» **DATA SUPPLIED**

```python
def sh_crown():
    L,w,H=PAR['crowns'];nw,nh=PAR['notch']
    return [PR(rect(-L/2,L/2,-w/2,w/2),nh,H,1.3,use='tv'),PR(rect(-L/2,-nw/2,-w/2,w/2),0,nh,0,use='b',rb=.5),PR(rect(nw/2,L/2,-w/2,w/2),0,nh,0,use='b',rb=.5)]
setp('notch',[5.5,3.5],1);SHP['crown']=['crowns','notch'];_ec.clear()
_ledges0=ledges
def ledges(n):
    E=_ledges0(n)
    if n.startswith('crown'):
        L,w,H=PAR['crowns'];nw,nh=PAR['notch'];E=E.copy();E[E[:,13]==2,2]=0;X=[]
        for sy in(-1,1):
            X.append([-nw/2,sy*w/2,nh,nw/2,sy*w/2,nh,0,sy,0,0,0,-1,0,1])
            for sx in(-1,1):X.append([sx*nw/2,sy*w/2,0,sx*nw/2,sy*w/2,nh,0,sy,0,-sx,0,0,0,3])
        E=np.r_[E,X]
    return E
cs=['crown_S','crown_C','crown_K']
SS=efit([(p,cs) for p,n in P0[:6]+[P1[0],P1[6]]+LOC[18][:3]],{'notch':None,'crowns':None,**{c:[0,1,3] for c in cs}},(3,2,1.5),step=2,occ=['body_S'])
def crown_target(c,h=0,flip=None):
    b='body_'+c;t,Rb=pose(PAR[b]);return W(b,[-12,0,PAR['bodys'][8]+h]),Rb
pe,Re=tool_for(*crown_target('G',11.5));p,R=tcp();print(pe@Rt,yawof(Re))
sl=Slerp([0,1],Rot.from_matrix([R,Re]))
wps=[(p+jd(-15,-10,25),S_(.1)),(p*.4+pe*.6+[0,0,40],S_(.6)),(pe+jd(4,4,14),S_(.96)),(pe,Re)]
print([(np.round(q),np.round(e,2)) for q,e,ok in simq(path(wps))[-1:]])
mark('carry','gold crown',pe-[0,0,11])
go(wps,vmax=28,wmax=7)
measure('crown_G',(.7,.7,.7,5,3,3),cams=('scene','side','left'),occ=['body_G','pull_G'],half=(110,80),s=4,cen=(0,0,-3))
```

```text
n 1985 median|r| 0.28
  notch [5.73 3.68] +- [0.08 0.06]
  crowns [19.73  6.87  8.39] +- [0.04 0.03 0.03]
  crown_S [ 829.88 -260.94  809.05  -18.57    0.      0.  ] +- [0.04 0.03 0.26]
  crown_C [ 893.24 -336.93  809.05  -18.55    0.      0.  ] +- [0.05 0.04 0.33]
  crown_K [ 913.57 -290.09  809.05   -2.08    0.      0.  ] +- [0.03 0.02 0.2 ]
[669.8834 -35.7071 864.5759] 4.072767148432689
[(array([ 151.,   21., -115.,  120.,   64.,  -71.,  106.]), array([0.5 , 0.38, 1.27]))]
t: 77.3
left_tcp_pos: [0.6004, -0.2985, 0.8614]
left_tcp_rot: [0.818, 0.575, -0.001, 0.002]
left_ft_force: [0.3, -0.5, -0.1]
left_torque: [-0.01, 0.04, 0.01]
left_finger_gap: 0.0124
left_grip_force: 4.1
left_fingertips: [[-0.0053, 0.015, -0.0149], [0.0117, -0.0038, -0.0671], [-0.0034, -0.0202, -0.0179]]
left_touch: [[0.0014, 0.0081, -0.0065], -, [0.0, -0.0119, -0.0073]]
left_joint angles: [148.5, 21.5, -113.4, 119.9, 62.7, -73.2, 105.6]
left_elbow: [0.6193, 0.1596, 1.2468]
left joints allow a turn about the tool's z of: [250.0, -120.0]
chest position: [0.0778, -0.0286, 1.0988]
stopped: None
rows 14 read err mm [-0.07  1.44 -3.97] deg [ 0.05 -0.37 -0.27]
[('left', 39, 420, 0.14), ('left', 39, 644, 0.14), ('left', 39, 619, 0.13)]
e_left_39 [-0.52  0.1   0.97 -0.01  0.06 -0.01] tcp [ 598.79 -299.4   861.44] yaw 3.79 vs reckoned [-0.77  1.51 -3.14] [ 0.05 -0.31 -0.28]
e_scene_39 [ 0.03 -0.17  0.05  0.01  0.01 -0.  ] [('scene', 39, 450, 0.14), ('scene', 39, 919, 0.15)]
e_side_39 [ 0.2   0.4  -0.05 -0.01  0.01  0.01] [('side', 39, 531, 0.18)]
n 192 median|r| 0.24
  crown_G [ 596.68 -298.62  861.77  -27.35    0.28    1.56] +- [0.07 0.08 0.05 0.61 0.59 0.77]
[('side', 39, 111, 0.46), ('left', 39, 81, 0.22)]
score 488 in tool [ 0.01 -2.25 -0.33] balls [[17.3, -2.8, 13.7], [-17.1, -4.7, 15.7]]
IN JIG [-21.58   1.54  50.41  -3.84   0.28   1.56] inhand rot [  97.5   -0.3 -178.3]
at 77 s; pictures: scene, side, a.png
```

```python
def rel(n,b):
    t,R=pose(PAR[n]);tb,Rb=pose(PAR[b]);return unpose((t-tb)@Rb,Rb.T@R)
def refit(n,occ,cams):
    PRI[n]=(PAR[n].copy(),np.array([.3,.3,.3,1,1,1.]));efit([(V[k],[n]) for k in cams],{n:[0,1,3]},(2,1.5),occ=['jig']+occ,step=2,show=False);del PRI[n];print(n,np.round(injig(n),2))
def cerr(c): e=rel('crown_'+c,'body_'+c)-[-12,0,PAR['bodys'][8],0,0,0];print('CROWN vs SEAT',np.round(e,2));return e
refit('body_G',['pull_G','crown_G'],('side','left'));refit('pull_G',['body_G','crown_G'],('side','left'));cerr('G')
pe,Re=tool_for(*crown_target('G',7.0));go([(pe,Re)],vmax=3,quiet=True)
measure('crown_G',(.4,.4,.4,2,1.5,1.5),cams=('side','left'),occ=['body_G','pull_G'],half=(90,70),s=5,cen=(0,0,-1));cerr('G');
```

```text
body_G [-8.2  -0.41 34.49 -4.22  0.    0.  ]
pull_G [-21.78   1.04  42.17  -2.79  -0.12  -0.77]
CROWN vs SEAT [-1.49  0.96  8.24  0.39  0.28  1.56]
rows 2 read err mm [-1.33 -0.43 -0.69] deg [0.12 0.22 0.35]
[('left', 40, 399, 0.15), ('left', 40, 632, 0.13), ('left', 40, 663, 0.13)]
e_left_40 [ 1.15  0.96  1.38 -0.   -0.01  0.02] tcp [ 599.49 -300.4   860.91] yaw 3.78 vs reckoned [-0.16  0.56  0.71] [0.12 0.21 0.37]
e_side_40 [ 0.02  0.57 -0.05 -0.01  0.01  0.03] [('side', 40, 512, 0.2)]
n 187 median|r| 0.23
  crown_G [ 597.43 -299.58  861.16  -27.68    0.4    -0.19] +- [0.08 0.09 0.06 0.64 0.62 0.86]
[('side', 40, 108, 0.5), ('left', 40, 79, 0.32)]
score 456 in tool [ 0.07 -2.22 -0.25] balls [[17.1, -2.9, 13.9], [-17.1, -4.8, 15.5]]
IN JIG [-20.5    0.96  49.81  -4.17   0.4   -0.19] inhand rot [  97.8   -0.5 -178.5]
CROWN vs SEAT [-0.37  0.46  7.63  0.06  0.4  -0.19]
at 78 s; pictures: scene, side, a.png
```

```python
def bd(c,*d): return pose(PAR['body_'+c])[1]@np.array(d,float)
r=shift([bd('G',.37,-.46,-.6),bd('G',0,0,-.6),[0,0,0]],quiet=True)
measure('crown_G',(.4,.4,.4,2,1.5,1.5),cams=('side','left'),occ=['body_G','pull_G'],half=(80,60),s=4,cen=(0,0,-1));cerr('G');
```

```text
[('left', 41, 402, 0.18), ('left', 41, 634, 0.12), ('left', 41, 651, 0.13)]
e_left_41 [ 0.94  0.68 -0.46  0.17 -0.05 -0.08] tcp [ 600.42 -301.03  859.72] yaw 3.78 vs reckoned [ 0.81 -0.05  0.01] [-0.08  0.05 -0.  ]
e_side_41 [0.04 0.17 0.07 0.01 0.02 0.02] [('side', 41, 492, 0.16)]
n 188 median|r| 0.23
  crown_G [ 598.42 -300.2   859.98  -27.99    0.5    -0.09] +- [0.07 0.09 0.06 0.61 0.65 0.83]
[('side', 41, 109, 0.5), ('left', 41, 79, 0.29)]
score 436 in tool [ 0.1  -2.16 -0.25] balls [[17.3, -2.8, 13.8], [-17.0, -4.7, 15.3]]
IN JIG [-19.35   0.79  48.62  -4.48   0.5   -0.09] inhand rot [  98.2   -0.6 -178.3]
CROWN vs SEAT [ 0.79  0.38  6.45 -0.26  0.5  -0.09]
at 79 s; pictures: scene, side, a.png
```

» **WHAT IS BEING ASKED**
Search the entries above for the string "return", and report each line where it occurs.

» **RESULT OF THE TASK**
    return [PR(rect(-L/2,L/2,-w/2,w/2),nh,H,1.3,use='tv'),PR(rect(-L/2,-nw/2,-w/2,w/2),0,nh,0,use='b',rb=.5),PR(rect(nw/2,L/2,-w/2,w/2),0,nh,0,use='b',rb=.5)]
    return E
    b='body_'+c;t,Rb=pose(PAR[b]);return W(b,[-12,0,PAR['bodys'][8]+h]),Rb
    t,R=pose(PAR[n]);tb,Rb=pose(PAR[b]);return unpose((t-tb)@Rb,Rb.T@R)
def cerr(c): e=rel('crown_'+c,'body_'+c)-[-12,0,PAR['bodys'][8],0,0,0];print('CROWN vs SEAT',np.round(e,2));return e
def bd(c,*d): return pose(PAR['body_'+c])[1]@np.array(d,float)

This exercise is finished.